The expiration deadline for the
Offer was 4.00 p.m. (London time) on 10 June 2024. The Society now
announces the results of the Offer.
Results of the
Offer
£388,124,000 in aggregate principal
amount of the Capital Securities was validly tendered for purchase
in the Offer. The Society announces that, conditional upon the
satisfaction or waiver of the New Financing Condition on or prior
to the Settlement Date, it accepts for purchase all such Capital
Securities validly tendered in the Offer.
The settlement date for the Offer
(subject to the satisfaction or waiver of the New Financing
Condition on or prior to such date) is expected to be 12 June
2024.
The New Financing Condition will be
satisfied upon the successful completion (in the sole determination
of the Society) of the issue of the New Capital Securities. The
completion of the issue of the New Capital Securities (and,
accordingly, satisfaction of the New Financing Condition) is
currently expected to occur today.
Capital Securities purchased by the
Society pursuant to the Offer are expected to be cancelled.
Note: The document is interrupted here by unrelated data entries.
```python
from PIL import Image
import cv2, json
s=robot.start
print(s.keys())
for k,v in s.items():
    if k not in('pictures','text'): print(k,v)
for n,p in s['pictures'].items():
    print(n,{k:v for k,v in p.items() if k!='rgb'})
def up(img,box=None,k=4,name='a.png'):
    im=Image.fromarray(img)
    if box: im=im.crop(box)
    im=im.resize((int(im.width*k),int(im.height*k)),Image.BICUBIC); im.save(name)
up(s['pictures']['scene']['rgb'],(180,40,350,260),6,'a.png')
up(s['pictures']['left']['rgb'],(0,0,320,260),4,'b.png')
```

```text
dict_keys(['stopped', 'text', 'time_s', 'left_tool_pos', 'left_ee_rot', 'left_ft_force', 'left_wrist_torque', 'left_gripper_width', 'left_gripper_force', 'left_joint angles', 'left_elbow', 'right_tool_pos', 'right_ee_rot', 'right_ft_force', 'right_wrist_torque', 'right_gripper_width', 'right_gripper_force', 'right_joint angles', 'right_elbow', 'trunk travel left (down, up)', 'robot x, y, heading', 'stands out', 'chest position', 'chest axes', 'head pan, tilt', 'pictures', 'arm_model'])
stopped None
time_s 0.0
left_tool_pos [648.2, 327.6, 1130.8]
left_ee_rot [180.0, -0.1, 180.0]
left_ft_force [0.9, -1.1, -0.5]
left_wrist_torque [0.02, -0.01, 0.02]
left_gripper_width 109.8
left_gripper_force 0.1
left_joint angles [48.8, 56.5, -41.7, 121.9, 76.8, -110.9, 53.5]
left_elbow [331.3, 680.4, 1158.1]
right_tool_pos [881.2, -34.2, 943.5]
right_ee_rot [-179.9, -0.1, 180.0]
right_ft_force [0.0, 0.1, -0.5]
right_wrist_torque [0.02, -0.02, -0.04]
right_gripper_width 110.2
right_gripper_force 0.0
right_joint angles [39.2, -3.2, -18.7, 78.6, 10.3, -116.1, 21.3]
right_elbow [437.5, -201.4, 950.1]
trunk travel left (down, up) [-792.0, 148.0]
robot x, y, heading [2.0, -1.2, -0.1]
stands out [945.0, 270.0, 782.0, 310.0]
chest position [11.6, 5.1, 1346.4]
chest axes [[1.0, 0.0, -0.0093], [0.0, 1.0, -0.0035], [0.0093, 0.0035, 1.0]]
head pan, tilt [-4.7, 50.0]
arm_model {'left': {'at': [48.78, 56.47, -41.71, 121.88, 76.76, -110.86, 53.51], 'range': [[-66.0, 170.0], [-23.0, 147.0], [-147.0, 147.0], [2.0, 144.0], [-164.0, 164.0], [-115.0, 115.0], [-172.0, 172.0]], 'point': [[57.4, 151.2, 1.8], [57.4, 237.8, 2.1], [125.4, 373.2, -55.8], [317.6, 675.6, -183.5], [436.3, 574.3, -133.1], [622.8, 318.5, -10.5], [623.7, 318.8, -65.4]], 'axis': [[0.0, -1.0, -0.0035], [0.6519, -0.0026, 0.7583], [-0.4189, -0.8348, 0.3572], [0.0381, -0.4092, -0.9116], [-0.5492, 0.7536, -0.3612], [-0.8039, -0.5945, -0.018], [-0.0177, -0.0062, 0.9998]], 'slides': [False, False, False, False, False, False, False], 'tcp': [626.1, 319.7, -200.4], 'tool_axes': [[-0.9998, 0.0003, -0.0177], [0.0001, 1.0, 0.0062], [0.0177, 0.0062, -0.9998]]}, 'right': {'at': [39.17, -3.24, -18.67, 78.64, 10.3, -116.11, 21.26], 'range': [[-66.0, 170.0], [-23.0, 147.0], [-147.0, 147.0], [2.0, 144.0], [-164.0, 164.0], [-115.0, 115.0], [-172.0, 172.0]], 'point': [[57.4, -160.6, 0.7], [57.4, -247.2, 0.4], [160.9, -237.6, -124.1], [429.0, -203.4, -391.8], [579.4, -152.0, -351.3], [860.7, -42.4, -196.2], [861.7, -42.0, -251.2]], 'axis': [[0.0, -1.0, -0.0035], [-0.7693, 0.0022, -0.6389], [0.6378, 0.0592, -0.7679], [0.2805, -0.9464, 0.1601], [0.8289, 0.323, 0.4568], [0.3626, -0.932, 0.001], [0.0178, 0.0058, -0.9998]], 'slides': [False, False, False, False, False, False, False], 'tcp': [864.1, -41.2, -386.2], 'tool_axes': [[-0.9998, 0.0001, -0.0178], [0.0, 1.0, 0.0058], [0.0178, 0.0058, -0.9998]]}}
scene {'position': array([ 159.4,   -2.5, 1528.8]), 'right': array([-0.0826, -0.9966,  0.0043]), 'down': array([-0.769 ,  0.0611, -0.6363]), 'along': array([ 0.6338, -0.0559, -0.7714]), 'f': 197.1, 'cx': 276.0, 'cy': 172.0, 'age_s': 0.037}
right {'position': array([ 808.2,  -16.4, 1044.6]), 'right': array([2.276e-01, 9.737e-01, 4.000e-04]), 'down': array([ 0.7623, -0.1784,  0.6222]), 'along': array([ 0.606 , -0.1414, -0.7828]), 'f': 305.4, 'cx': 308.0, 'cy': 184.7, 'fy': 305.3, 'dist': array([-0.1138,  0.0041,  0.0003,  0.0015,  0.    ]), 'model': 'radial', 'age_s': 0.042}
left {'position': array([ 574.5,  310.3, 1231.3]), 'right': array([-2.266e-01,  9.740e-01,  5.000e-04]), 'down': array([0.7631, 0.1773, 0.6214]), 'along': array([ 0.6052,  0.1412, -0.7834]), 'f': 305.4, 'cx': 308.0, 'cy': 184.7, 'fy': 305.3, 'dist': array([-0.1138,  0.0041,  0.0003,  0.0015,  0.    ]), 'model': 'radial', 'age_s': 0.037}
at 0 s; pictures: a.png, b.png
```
Following such cancellation, £26,876,000 in aggregate principal
amount of the Capital securities will remain
outstanding.
UK
MARKET ABUSE REGULATION
This announcement is made by Coventry Building
Society and contains information that qualified or may have qualified
as inside information for the purposes of Article 7 of the Market
Abuse Regulation (EU) 596/2014 as it forms part of United Kingdom
domestic law by virtue of the European Union (Withdrawal) Act 2018
(UK MAR), encompassing information relating to the Offer described
above. For the purposes of UK MAR and the Implementing Technical
Standards, this announcement is made by Lee Raybould, Chief
Financial Officer of Coventry Building
Society.
LEI: 2138004G59FXEAZ6IO10
DISCLAIMER This announcement
must be read in conjunction with the Tender Offer Memorandum, as
updated by Target Acceptance Amount Announcement. The Offer has now
expired and no offer or invitation to acquire any securities is
being made pursuant to this announcement. The distribution of
this announcement and the Tender Offer Memorandum in certain
jurisdictions may be restricted by law. Persons into whose
possession this announcement and/or the Tender Offer Memorandum
comes are required by each of the Society, the Dealer Managers and
the Tender and Information Agent to inform themselves about, and to
observe, any such restrictions.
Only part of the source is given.